= Patricia Llaca =

Mexican actress

Patricia Llaca is a Mexican actress who has participated both in films, soap operas and TV shows. She is also sometimes credited as Patricia De Llaca.

She is best known for her role as Andrea in the film La Habitación Azul.

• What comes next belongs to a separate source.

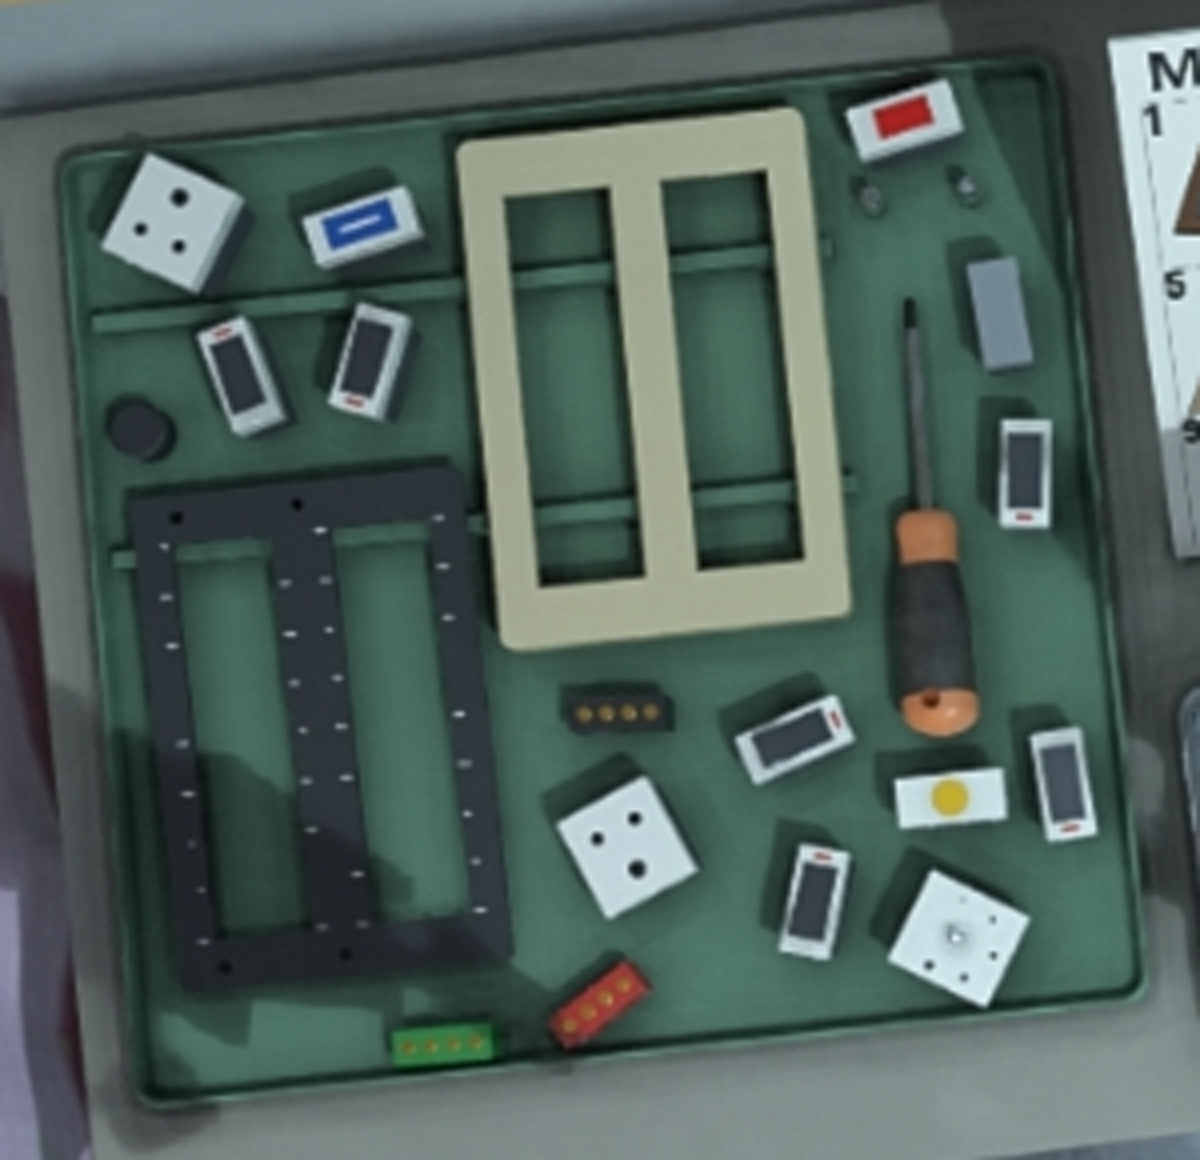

Since 2005, Llaca has hosted the TV Show Animal Nocturno alongside Mexican journalist Ricardo Rocha.

== Filmography ==
- Casi divas (2008) .... Eva
- Llamando a un Angel (2008)
- Efectos Secundarios (2006) .... La Chule
- Sexo, amor y otras perversiones (2006) .... Elena
- "Una de balazos" (2005) (Video) .... Femme Fatale
- Animal nocturno (2005) TV Series .... Host
- Llamando a un Angel (2007) .... Eva Figueroa
- Cero y van cuatro (2004) .... Julieta ("Vida Express")
- Mirada de mujer: El regreso (2003) TV Series .... Verónica
- Tú mataste a Tarantino (2003)
- La Habitación Azul (2002) .... Andrea
- Fidel (2002) (TV) .... American Woman
- Lo que es el amor (2001) TV Series .... Alex Palacios
- Beat (2000) (as Patricia De Llaca) .... Mary
- Alguien vio a Lola? (2000)
- Todo por amor (2000) TV Series .... Raquel
- Ajos y cebollas (1999)
- Al borde (1998) .... Amanda
- El Amor de mi vida (1998) TV Series .... Angela
- Un baúl lleno de miedo (1997) .... Laura Toledo
- La gente ya no escribe (1996)

== Awards ==
She was nominated to have acted on the "Sexiest Scene" for La Habitación Azul shared with her companion Juan Manuel Bernal.